When it was announced about a year ago that Barry Jenkins was going to direct an adaptation of James Baldwin's 1974 novel, I knew Baldwin's commentary of young love caught in the storm of systematic racism was in capable hands.
Slow-paced, "every day Black folks" stories are what I often gravitate towards, and Jenkin's 2016 Academy-Award winning film Moonlight was such a masterful quiet character study that put my faith in the Miami-bred director being a proficient teller of Black American stories for the 21st Century. With this teaser trailer, released on what would've been Baldwin's 94th birthday, I'm even more confident that one of my favorite novels from Baldwin will be taken to heart, and bring to proper vision the bittersweet love story of Fonny and Alonzo, a Harlem couple whose love is put to a test when Alonzo is falsely accused of a crime.
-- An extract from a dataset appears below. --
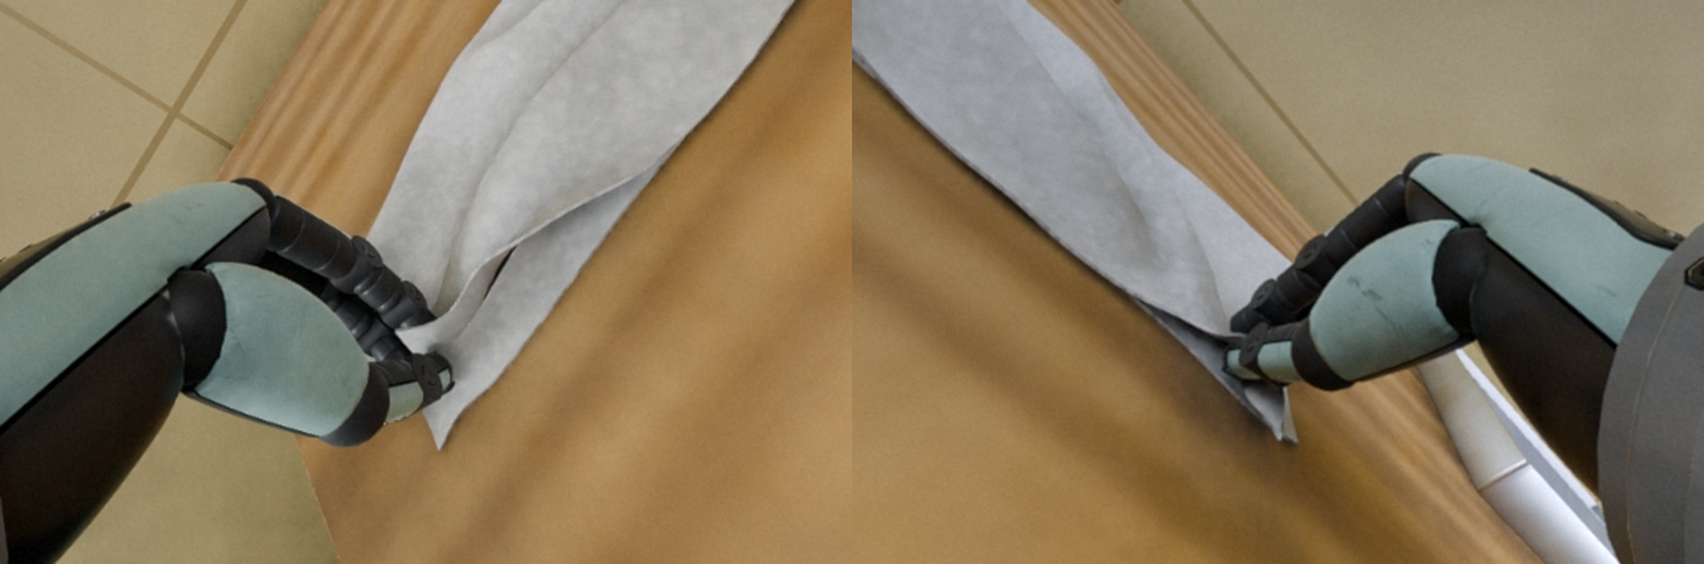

Baldwin's works deserve to be framed as straight-to-the-marrow character studies, that concentrate on emotion over extravagance, that are style merging with substance, and Jenkins seems to have achieved that byway of the trailer's pensive, yet poetic tone. To my knowledge, this is the first of Baldwin's books to go from page to big screen (Go Tell It On The Mountain was made into a television mini-series in the 1970s) and from the look of things, won't be the last. From a standpoint, it no doubt baits that Oscar, but truly, it's time for more diverse stories to grab that golden honor, as I'm always here for anything that shows Black people living, loving, and leaping over society's complex hurtles, especially if its coming from the pen of Baldwin.
Oh, and I'm happy to see Regina King starring in this as Fonny's mother, as if you look up "underrated" in the dictionary, her name is pretty much the freakin' definition.
If Beale Street Could Talk will be in theaters November 30th.